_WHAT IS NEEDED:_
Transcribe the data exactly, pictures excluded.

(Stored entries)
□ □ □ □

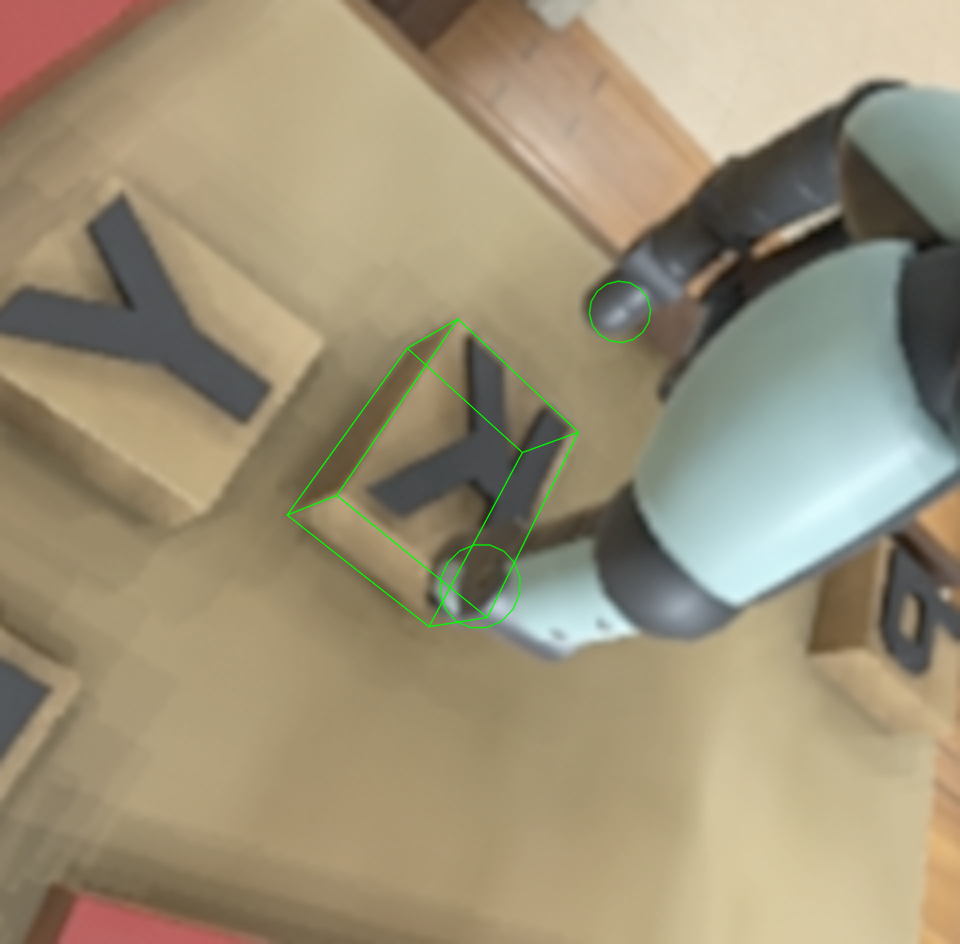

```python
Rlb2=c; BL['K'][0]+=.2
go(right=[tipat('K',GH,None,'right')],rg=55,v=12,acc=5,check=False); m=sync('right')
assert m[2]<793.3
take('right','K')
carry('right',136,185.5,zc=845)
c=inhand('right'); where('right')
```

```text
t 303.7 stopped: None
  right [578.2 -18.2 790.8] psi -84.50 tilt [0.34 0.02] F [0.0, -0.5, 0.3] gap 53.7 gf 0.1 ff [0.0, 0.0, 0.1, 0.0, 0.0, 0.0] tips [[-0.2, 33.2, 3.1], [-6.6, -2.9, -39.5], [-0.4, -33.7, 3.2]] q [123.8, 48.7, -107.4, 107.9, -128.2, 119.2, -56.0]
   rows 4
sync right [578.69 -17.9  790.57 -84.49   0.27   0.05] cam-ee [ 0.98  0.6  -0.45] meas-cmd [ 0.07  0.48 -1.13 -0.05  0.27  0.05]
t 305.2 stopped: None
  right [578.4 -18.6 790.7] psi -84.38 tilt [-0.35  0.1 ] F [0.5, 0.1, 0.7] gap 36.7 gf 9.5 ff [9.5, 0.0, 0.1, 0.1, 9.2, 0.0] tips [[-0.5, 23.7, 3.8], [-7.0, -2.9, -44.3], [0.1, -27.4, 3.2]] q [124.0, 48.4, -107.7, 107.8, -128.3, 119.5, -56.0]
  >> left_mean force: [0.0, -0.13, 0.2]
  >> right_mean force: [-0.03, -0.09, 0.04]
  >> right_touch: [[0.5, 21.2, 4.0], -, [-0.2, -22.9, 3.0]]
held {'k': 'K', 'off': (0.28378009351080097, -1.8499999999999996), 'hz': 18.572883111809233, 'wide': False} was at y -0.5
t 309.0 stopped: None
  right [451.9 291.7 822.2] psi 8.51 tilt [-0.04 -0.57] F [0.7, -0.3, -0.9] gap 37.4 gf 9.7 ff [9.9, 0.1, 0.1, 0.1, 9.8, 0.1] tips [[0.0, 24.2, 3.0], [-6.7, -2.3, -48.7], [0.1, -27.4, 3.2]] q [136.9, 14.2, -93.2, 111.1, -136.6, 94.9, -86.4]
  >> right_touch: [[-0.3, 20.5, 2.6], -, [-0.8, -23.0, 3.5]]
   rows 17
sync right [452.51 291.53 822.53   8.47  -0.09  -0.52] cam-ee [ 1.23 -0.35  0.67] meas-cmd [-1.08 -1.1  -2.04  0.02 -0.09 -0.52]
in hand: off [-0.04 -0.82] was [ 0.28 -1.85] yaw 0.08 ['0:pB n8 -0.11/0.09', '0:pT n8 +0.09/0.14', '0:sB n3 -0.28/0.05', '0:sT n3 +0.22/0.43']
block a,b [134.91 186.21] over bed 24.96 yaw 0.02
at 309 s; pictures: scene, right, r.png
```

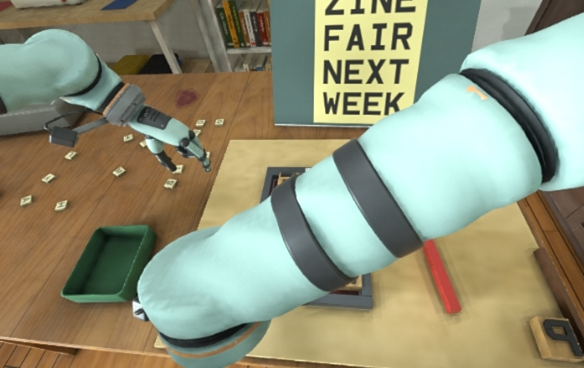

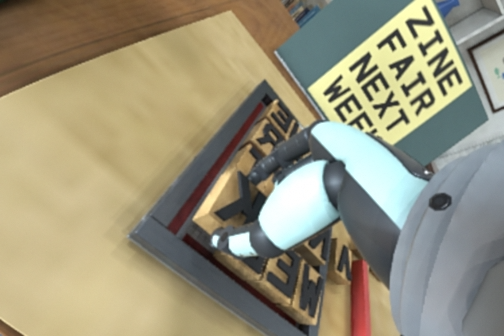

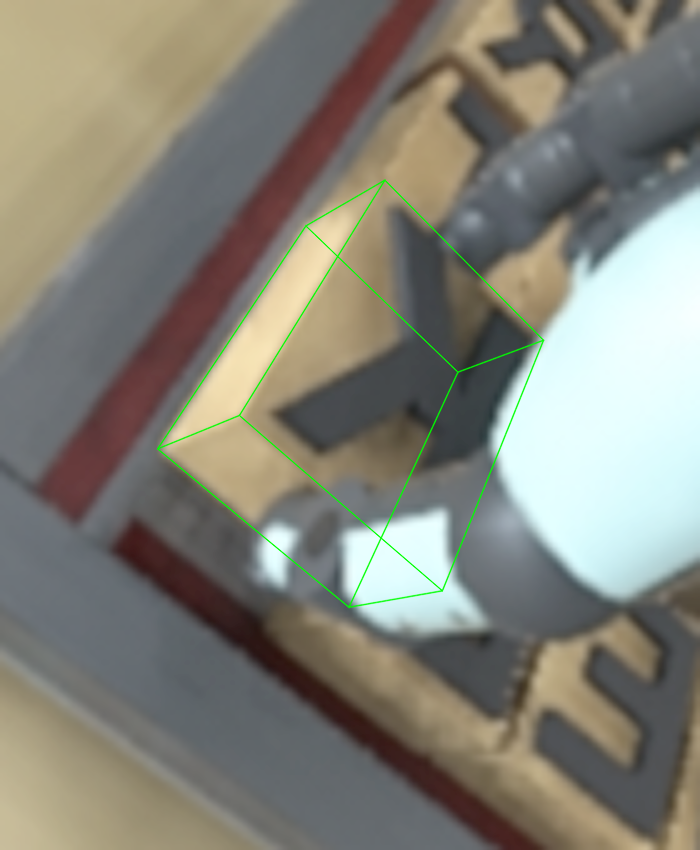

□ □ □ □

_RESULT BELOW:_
```python
Rlb2=c; BL['K'][0]+=.2
go(right=[tipat('K',GH,None,'right')],rg=55,v=12,acc=5,check=False); m=sync('right')
assert m[2]<793.3
take('right','K')
carry('right',136,185.5,zc=845)
c=inhand('right'); where('right')
```

```text
t 303.7 stopped: None
  right [578.2 -18.2 790.8] psi -84.50 tilt [0.34 0.02] F [0.0, -0.5, 0.3] gap 53.7 gf 0.1 ff [0.0, 0.0, 0.1, 0.0, 0.0, 0.0] tips [[-0.2, 33.2, 3.1], [-6.6, -2.9, -39.5], [-0.4, -33.7, 3.2]] q [123.8, 48.7, -107.4, 107.9, -128.2, 119.2, -56.0]
   rows 4
sync right [578.69 -17.9  790.57 -84.49   0.27   0.05] cam-ee [ 0.98  0.6  -0.45] meas-cmd [ 0.07  0.48 -1.13 -0.05  0.27  0.05]
t 305.2 stopped: None
  right [578.4 -18.6 790.7] psi -84.38 tilt [-0.35  0.1 ] F [0.5, 0.1, 0.7] gap 36.7 gf 9.5 ff [9.5, 0.0, 0.1, 0.1, 9.2, 0.0] tips [[-0.5, 23.7, 3.8], [-7.0, -2.9, -44.3], [0.1, -27.4, 3.2]] q [124.0, 48.4, -107.7, 107.8, -128.3, 119.5, -56.0]
  >> left_mean force: [0.0, -0.13, 0.2]
  >> right_mean force: [-0.03, -0.09, 0.04]
  >> right_touch: [[0.5, 21.2, 4.0], -, [-0.2, -22.9, 3.0]]
held {'k': 'K', 'off': (0.28378009351080097, -1.8499999999999996), 'hz': 18.572883111809233, 'wide': False} was at y -0.5
t 309.0 stopped: None
  right [451.9 291.7 822.2] psi 8.51 tilt [-0.04 -0.57] F [0.7, -0.3, -0.9] gap 37.4 gf 9.7 ff [9.9, 0.1, 0.1, 0.1, 9.8, 0.1] tips [[0.0, 24.2, 3.0], [-6.7, -2.3, -48.7], [0.1, -27.4, 3.2]] q [136.9, 14.2, -93.2, 111.1, -136.6, 94.9, -86.4]
  >> right_touch: [[-0.3, 20.5, 2.6], -, [-0.8, -23.0, 3.5]]
   rows 17
sync right [452.51 291.53 822.53   8.47  -0.09  -0.52] cam-ee [ 1.23 -0.35  0.67] meas-cmd [-1.08 -1.1  -2.04  0.02 -0.09 -0.52]
in hand: off [-0.04 -0.82] was [ 0.28 -1.85] yaw 0.08 ['0:pB n8 -0.11/0.09', '0:pT n8 +0.09/0.14', '0:sB n3 -0.28/0.05', '0:sT n3 +0.22/0.43']
block a,b [134.91 186.21] over bed 24.96 yaw 0.02
at 309 s; pictures: scene, right, r.png
```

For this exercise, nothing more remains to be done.